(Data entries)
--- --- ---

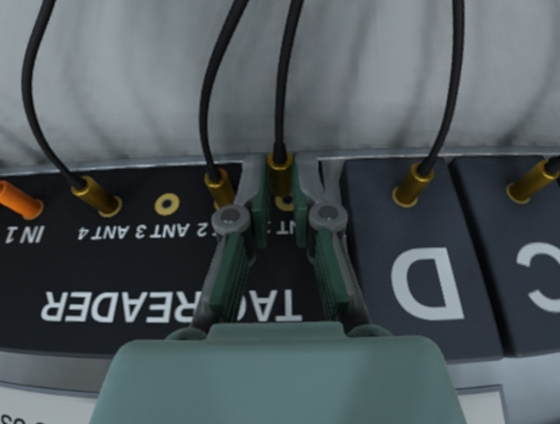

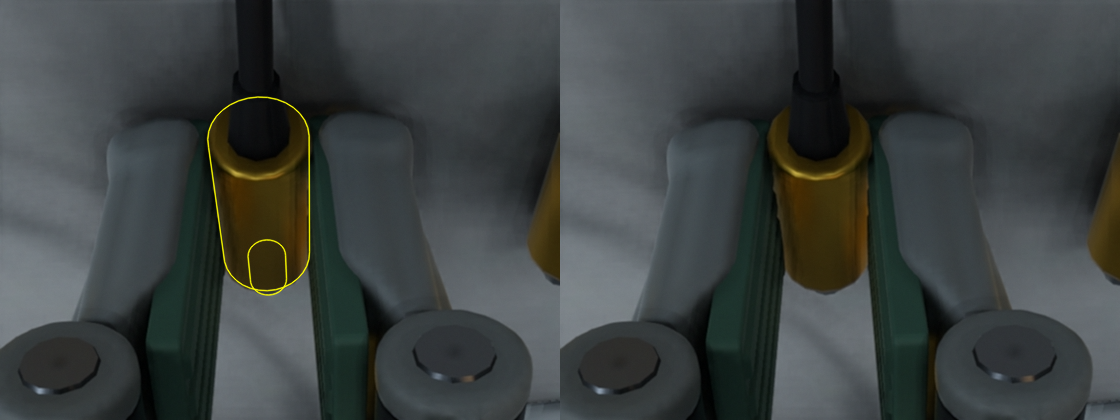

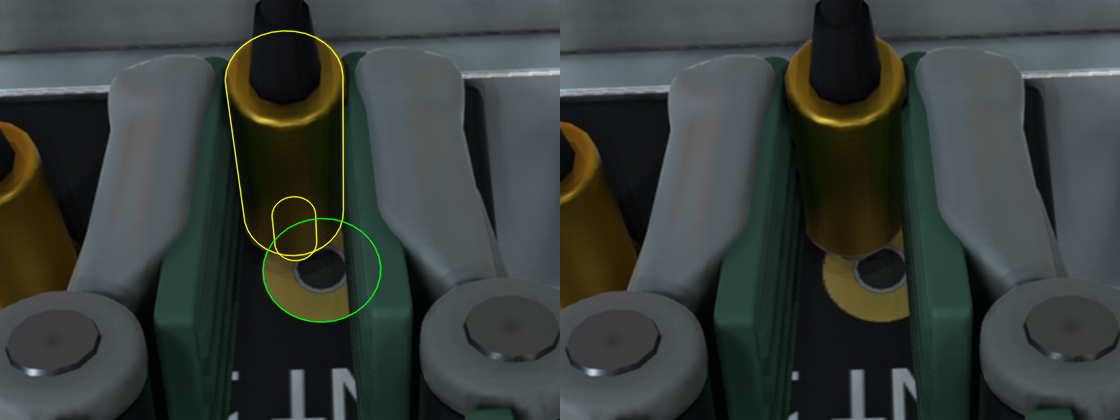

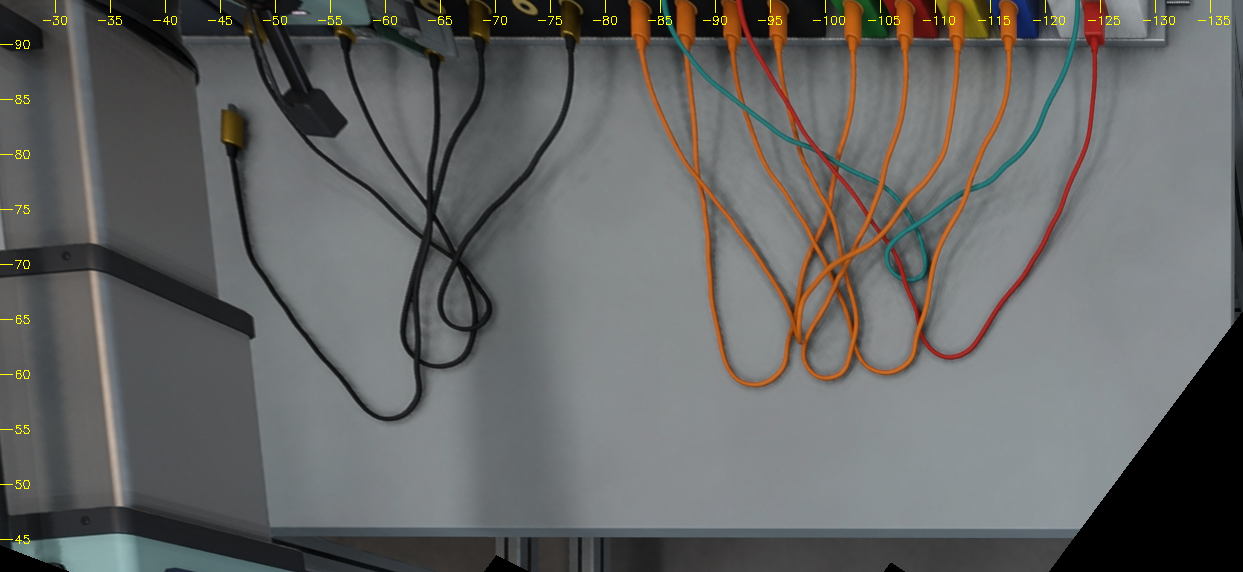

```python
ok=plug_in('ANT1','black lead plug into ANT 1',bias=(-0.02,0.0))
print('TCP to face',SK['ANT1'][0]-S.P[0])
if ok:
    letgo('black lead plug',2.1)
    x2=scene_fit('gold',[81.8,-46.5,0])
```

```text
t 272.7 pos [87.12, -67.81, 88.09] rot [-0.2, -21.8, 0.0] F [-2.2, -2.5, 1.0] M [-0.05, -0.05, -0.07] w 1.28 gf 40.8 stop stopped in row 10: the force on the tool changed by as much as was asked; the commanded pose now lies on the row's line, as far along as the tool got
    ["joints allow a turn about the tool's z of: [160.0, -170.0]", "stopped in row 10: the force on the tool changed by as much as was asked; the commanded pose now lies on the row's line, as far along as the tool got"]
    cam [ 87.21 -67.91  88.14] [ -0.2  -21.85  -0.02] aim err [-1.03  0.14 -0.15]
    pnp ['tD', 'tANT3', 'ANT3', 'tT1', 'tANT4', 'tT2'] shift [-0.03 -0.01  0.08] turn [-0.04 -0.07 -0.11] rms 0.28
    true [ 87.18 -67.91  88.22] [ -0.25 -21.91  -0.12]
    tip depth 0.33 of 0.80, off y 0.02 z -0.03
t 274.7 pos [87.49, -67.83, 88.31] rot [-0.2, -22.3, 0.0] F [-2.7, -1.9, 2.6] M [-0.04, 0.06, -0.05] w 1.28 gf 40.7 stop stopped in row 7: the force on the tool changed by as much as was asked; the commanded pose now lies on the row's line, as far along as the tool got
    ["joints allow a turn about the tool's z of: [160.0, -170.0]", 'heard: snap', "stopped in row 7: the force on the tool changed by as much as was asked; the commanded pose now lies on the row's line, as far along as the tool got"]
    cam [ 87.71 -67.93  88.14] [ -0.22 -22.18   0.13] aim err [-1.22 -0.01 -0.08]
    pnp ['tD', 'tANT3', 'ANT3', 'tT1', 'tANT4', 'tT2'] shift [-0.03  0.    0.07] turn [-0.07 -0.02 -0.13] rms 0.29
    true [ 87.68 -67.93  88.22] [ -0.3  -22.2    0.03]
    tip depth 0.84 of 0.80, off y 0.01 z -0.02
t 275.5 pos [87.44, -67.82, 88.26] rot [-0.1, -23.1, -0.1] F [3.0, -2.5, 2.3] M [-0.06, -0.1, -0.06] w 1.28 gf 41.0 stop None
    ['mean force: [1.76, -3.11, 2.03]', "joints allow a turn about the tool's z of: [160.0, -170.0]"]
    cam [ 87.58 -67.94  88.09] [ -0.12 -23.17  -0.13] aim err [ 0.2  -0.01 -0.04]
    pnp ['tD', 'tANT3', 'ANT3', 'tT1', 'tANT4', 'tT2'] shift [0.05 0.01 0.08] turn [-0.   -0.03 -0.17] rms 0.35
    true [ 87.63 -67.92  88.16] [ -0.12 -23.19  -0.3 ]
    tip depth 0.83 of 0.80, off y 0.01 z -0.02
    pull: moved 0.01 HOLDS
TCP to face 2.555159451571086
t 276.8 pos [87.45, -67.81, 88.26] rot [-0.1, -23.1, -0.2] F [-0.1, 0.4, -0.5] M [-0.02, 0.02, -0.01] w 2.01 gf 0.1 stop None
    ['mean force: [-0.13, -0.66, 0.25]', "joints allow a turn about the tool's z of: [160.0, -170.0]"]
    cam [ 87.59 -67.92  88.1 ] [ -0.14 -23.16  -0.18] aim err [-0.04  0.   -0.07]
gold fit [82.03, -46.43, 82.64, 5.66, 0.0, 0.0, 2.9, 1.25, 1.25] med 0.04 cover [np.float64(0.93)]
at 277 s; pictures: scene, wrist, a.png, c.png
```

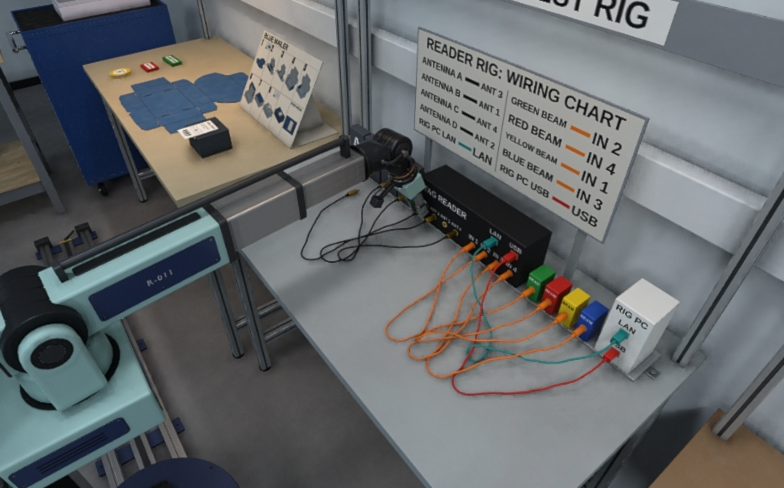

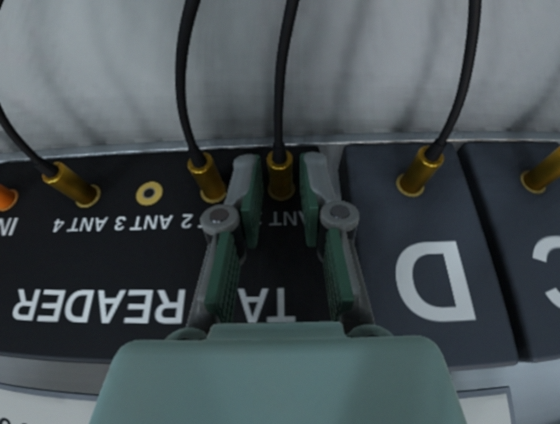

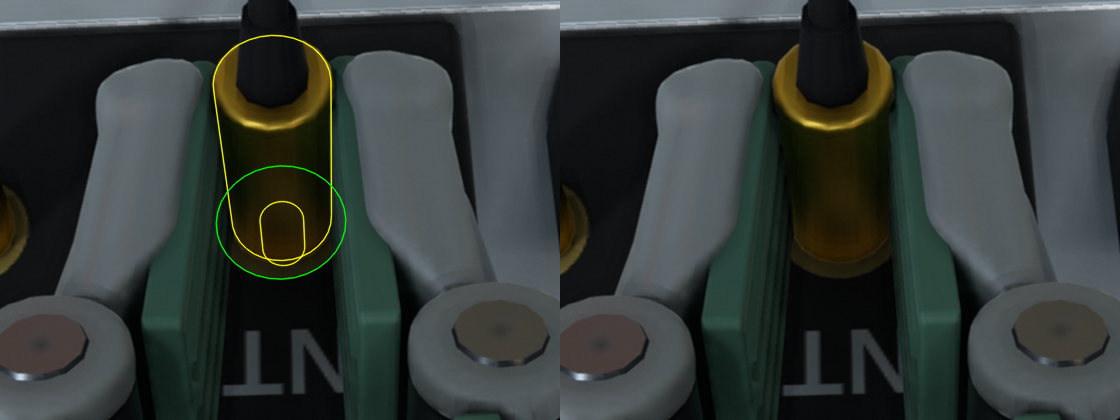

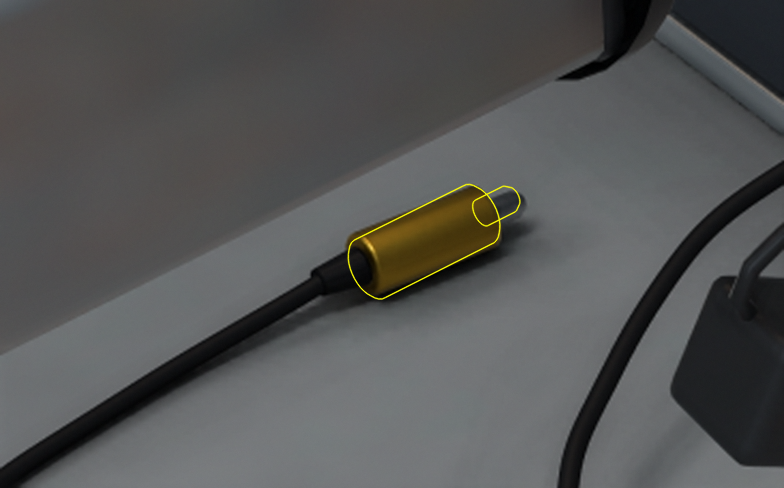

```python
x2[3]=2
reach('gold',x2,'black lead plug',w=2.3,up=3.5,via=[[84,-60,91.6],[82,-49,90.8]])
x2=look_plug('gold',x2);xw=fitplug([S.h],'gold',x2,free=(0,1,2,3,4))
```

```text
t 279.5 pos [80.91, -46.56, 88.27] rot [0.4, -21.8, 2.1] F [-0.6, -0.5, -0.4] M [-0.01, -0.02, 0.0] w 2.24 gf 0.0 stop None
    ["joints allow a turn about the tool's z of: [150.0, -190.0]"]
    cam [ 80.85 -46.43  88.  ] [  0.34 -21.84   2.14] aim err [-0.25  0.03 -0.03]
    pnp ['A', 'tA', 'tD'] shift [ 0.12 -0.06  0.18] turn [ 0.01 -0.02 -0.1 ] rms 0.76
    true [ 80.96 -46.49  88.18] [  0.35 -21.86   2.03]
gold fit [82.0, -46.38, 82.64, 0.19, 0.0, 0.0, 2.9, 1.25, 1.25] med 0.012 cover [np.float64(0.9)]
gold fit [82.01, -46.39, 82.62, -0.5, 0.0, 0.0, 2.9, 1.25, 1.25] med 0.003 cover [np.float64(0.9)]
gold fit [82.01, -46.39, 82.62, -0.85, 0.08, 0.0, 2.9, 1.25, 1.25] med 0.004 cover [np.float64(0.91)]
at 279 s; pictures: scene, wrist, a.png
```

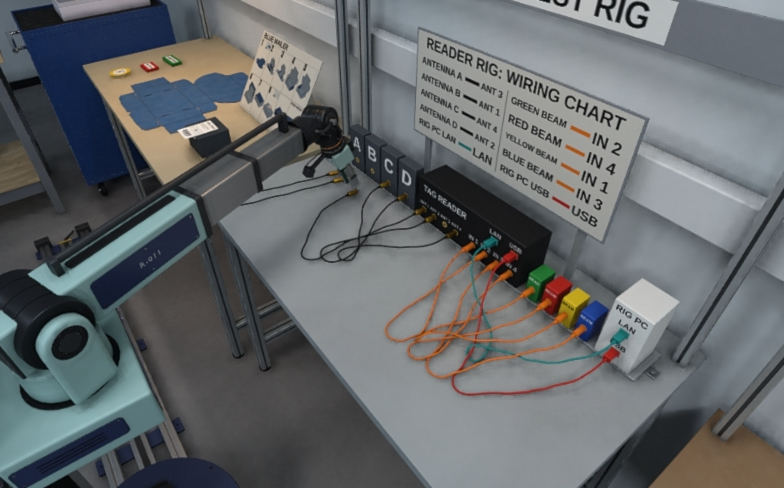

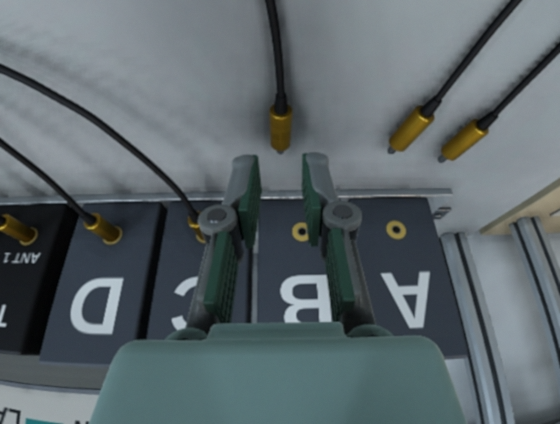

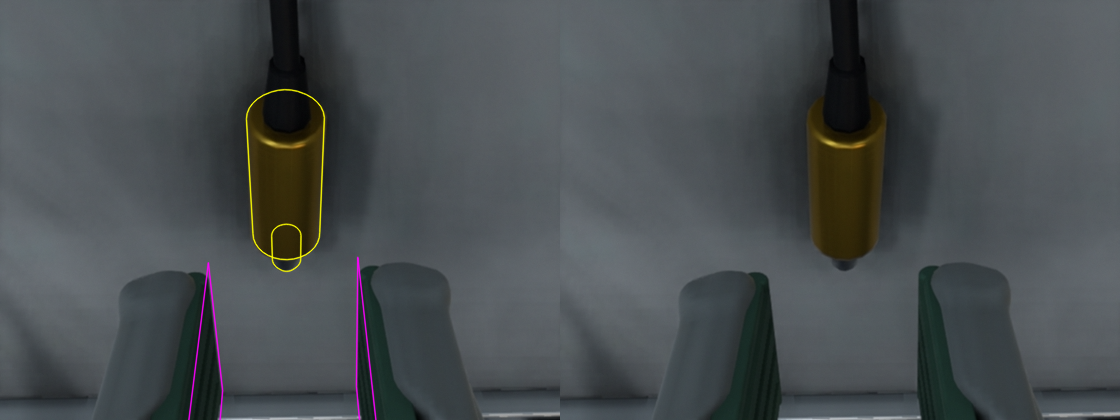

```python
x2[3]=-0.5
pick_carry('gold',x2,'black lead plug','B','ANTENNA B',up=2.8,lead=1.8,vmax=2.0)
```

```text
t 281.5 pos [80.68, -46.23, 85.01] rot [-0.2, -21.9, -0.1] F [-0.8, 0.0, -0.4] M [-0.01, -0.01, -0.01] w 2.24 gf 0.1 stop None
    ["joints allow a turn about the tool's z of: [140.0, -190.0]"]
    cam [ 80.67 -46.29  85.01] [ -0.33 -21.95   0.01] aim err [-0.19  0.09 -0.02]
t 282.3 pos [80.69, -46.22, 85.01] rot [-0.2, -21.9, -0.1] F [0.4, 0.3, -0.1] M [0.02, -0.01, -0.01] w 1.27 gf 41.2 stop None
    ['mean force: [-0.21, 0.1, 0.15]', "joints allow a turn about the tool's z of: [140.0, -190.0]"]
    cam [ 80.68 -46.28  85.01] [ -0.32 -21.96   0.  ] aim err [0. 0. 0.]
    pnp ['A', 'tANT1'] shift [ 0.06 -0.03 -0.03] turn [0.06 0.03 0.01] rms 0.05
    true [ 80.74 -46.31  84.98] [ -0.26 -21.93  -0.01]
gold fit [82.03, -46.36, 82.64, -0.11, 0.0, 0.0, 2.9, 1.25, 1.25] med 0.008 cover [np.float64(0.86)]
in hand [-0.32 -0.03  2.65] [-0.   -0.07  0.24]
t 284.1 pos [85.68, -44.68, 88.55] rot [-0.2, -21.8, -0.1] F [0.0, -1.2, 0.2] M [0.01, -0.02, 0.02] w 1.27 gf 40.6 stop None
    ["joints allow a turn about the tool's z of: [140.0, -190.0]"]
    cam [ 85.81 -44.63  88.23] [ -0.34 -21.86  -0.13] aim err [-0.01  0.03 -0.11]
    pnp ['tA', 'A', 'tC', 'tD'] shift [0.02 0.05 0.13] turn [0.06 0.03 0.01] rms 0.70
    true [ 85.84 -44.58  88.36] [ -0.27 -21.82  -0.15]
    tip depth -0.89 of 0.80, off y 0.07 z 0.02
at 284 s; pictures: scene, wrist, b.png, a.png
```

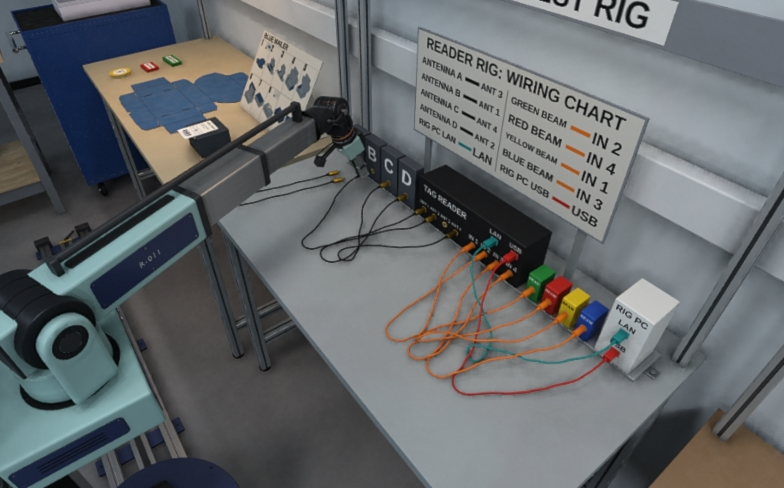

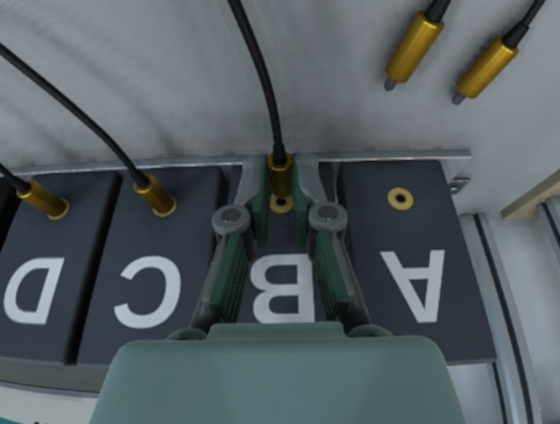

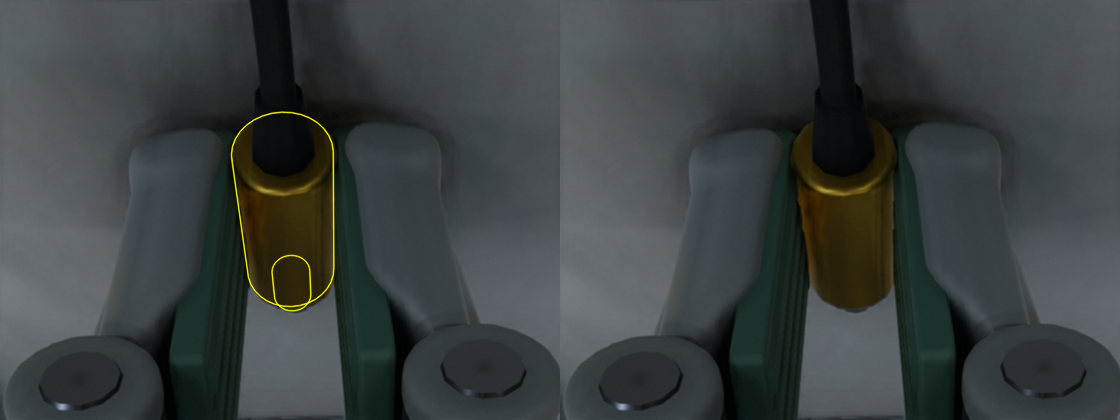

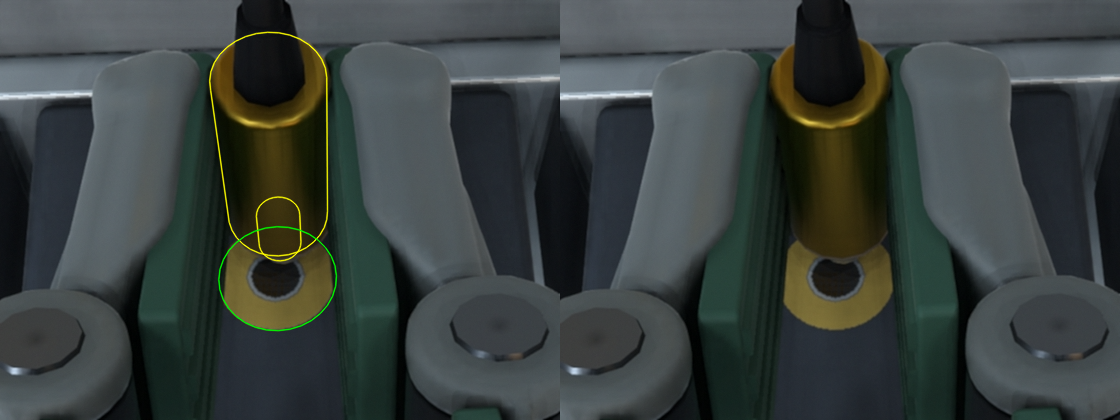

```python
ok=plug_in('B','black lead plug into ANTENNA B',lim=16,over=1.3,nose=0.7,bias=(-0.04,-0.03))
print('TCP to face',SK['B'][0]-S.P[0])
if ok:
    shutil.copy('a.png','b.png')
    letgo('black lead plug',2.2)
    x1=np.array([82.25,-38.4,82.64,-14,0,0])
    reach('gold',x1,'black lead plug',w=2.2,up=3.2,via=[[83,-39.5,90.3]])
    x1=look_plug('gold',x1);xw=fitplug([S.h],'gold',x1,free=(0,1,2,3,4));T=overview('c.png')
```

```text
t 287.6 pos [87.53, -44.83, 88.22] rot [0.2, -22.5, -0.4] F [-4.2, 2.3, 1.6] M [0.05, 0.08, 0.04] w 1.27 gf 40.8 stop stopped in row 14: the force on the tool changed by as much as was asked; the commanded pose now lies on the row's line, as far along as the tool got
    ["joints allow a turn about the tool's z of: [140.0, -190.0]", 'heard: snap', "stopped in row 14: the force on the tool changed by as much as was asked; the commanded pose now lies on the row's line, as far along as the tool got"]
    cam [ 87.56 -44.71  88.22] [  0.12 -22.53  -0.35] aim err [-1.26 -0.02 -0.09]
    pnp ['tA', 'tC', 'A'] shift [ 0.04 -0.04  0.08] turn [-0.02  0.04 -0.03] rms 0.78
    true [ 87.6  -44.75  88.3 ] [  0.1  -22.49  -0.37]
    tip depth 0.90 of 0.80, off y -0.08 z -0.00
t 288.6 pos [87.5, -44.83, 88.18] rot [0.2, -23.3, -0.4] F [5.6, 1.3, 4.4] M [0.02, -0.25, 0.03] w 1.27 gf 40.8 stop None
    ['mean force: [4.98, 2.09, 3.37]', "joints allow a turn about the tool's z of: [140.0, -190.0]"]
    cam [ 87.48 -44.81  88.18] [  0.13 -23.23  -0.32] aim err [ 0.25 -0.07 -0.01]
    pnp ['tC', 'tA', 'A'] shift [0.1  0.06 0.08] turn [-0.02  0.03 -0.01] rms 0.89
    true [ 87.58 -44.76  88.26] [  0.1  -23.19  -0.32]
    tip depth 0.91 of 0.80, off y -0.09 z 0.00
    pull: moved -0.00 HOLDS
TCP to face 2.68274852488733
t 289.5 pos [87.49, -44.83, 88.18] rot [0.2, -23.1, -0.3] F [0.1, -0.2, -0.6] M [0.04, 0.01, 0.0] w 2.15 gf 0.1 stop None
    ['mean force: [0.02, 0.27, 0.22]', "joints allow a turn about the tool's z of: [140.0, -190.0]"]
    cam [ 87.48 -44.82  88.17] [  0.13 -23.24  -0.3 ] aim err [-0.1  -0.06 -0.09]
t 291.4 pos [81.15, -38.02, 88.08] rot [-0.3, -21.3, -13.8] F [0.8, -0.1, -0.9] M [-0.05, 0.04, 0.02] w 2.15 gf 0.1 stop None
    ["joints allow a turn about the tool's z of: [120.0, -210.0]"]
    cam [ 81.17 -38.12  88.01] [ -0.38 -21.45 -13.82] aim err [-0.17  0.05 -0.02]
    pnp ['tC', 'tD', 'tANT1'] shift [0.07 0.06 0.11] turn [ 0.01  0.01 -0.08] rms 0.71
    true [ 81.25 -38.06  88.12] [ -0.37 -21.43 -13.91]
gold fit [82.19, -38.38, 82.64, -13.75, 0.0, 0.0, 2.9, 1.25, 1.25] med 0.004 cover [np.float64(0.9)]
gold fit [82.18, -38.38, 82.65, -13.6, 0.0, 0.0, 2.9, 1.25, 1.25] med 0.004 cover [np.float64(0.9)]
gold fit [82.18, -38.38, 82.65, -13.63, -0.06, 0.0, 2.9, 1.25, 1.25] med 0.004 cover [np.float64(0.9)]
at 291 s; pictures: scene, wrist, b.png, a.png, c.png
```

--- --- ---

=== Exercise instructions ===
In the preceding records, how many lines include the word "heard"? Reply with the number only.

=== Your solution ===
2